People always talk to me on the plane, except last night. I sat in the middle and ate the roast beef sandwich I’d stuffed into my messenger bag. Then I leaned back, closed my eyes, and imagined no one could see me. Finally, soundless and still, I let the tears fall.
I don’t usually cry in public. It’s one of our last taboos. You can appear to strangers in your underwear, but letting them see you cry feels dangerously intimate. So the two women on either side of me didn’t ask where I was going or where I’d been, as my seatmates usually do. The twenty-something on my left kept typing up revised guidelines for new hires, and the sixty-something on my right paged through her paperback.
I cry every time I drop my son off at college. Normally I hold everything together until no one can see me. This time I was too rushed to dash into the public restroom and lock myself in a stall, where I could let my face redden, then powder the blotches away.
On this trip, I was helping my son move into a new college as a transfer student, far from home. I was leaving him the car, and I hoped he would drive safely. I hoped he would make good friends this time and be happy. I hoped he would be better at keeping in touch with me than I had been with my own mother. I didn’t want to burden him with my hopes and worries. But maybe I was wrong.
A few months ago, my son and I watched a DVD of the clever, quirky romantic comedy “Enough Said.” Julie Louis Dreyfeus plays a single mom whose daughter is about to move away to college. Through the whole movie, the mom complains about how her life will end once her baby abandons her. It will be the worst day of her life. She might have to lock her daughter’s room and never let her go.
At the end of the movie, my son paced and grimaced. “You didn’t like it?” I asked.

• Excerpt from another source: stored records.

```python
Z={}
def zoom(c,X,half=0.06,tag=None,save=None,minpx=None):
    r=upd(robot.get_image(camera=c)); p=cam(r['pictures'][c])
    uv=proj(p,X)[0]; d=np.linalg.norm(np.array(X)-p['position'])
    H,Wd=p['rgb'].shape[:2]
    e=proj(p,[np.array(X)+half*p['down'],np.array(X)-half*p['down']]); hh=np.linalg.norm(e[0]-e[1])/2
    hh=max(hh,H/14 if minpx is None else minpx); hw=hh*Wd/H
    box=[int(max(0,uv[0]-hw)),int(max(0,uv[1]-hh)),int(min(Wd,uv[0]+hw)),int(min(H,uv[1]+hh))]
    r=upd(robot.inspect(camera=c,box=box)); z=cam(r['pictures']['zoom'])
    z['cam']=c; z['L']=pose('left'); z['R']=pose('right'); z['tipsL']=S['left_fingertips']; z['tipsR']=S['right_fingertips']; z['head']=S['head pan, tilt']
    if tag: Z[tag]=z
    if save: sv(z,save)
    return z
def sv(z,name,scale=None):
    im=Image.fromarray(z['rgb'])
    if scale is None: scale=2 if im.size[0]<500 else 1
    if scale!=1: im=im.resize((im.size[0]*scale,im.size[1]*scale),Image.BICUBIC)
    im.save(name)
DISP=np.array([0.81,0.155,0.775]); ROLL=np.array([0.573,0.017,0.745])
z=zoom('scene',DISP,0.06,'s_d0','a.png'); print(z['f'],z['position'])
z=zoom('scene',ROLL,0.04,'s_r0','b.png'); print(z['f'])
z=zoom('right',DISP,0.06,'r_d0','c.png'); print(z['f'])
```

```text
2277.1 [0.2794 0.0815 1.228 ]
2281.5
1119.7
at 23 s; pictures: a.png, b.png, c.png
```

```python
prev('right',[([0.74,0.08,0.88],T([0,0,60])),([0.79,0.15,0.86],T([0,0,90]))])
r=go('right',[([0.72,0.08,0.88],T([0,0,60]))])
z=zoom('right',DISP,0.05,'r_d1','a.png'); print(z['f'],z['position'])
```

“I did,” he said. “It’s just. . .”
“Just what?”
“It’s just . . . how come you weren’t upset when I left for college?”
“I was.”
“You didn’t cry.”
“I did,” I said. “In the bathroom. In the car once I dropped you off. But I wanted you to think I was strong. I didn’t want you to see me fall apart.”
“Why?”
Good question. Maybe next time I won’t wait till I get on the plane. I’ll tell him how I feel as he weaves through 70-miles-an-hour traffic on the way to the airport. I’ll think of this passage from John Updike’s story, “My Father’s Tears,” and try to be more eloquent:
“Come to think of it, I saw my father cry only once. It was at the Alton train station, back when the trains still ran. I was on my way to Philadelphia to catch the train that would return me to Boston and college. I was eager to go, for already my home and my parents had become somewhat unreal to me, and college, with its courses and the hopes for my future they inspired and the girlfriend I had acquired in my sophomore year, had become more real every semester; it shocked me—threw me off track, as it were—to see that my father’s eyes, as he shook my hand goodbye, glittered with tears.
“I blamed it on our shaking hands: for eighteen years, we had never had occasion for this ritual, this manly contact, and we had groped our way into it only in the past few years. He was taller than I, though I was not short, and I realized, his hand warm in mine while he tried to smile, that he had a different perspective than I. I was going somewhere, and he was seeing me go. I was growing in my own sense of myself, and to him I was getting smaller. He had loved me, it came to me as never before. It was something that had not needed to be said before, and now his tears were saying it.”